During this period of time, many claims were made regarding the dangers of cannabis — none of which were based on data.
Yesterday, several prominent media companies published articles regarding the negative impact cannabis has on sleep.
The study in question analyzed 21,729 adults living in the United States between the ages of 20 and 59 who consume cannabis for sleep.
The key data points each the publications focused on is that adults who consume cannabis for 20+ days each month:
- Are 64% more likely to sleep less than 6 hours a night.
- Are 76% more likely to sleep longer than 9 hours a night.
Correlation vs causation…
Per a 2019 study performed by Jeffrey Graham, the second most popular reason why people choose to consume cannabis is to help them sleep.
As such, it stands to reason that people who have trouble sleeping are turning to cannabis to help them solve this problem.
If the study had examined people’s sleep patterns prior to consuming cannabis vs after they began consuming cannabis then we could debate the impact cannabis has on sleep, however, they did not.
Consequently, we cannot conclude that cannabis negatively impacts people’s quality of sleep as it’s equally likely that cannabis is not causing these problems, rather these people had pre-existing problems with their sleep.
“Correlation does not mean causation.
There are countless confounding variables here…this conclusion and how it is presented to the public is irresponsible.” — Brian Geddes, V.P Sales for Jane technologies said.
The click-bait headlines we saw yesterday are the by-product of a business model where publishers compete to receive the largest amount of clicks.
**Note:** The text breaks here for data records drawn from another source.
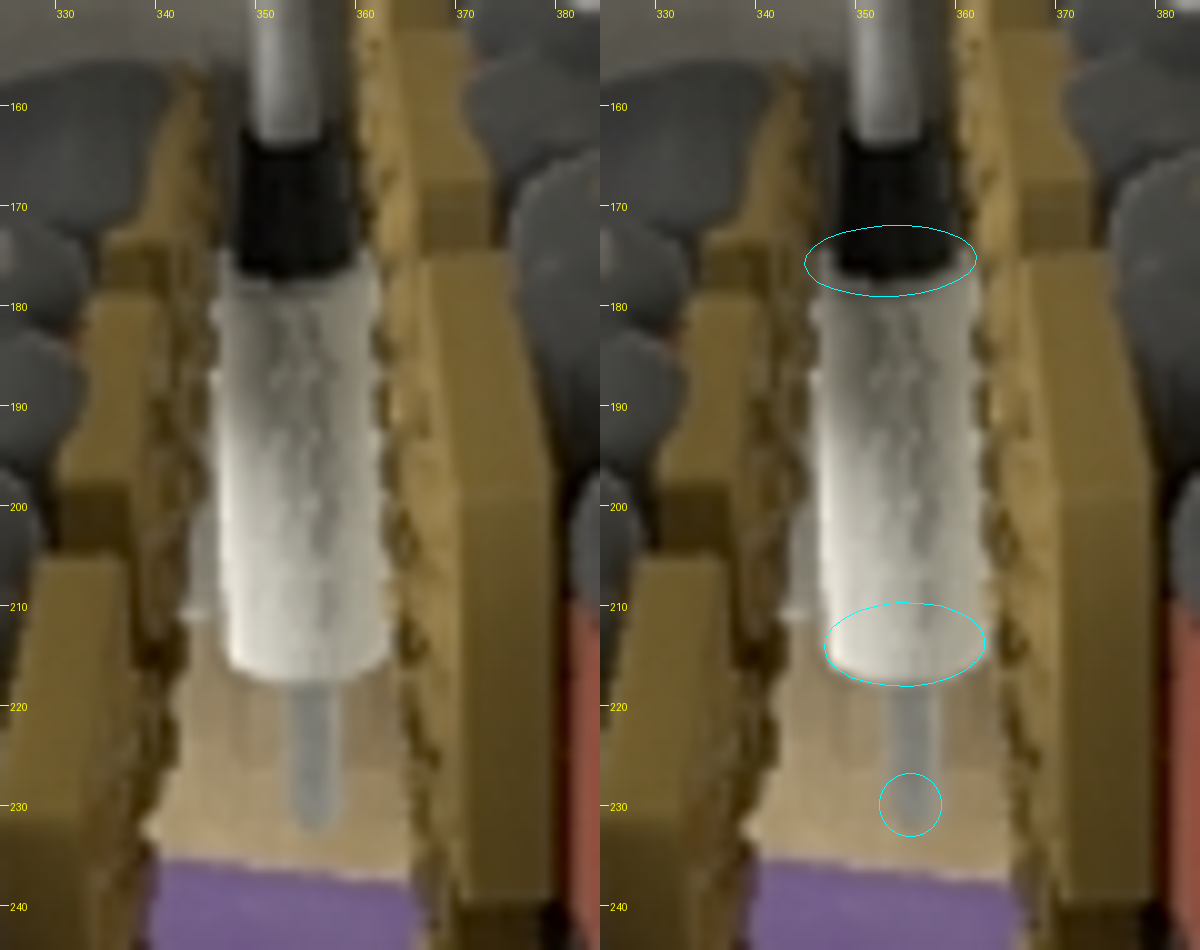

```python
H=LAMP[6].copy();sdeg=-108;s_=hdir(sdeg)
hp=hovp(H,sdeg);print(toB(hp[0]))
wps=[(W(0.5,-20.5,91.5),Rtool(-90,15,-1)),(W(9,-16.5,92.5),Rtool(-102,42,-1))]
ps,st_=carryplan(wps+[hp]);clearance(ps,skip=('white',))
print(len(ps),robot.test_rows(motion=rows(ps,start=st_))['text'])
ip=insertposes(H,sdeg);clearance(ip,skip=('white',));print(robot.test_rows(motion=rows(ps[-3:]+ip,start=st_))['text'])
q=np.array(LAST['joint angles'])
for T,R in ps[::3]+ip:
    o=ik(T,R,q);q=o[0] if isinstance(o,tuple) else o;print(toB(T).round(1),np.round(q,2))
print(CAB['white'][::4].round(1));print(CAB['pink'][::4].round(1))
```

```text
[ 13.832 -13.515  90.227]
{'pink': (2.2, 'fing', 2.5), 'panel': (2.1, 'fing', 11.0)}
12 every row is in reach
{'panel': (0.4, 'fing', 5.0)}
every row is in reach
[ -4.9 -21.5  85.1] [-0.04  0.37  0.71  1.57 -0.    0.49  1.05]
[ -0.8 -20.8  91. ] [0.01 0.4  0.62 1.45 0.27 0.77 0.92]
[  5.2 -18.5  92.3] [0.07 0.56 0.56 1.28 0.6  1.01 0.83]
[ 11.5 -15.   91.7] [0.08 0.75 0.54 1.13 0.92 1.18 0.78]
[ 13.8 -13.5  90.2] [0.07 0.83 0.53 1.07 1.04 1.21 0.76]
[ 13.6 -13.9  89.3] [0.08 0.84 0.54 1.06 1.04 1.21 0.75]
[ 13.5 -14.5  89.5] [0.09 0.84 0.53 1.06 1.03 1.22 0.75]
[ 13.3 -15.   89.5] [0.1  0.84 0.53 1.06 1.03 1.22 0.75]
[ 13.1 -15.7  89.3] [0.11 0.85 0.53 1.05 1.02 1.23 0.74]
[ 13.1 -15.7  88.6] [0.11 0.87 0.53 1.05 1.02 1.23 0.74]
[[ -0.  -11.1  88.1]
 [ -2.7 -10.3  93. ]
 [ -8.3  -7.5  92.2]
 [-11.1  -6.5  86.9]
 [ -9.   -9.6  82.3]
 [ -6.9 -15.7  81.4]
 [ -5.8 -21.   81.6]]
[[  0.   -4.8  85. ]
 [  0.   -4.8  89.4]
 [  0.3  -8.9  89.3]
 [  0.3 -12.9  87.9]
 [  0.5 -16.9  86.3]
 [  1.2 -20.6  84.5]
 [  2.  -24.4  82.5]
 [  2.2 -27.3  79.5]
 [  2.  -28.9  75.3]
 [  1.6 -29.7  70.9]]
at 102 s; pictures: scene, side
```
Unfortunately for cannabis, there are many people in the world who still believe cannabis is a dangerous drug.
Subsequently, there are people who will click on any & all articles which confirm this bias they have towards cannabis.
This fear-mongering related to cannabis isn’t going away anytime soon, however, with an ever-increasing number of resources such as Leafly & The Cannigma focused on educating consumers on the benefits of cannabis — I am confident we can continue to counteract this fear-mongering.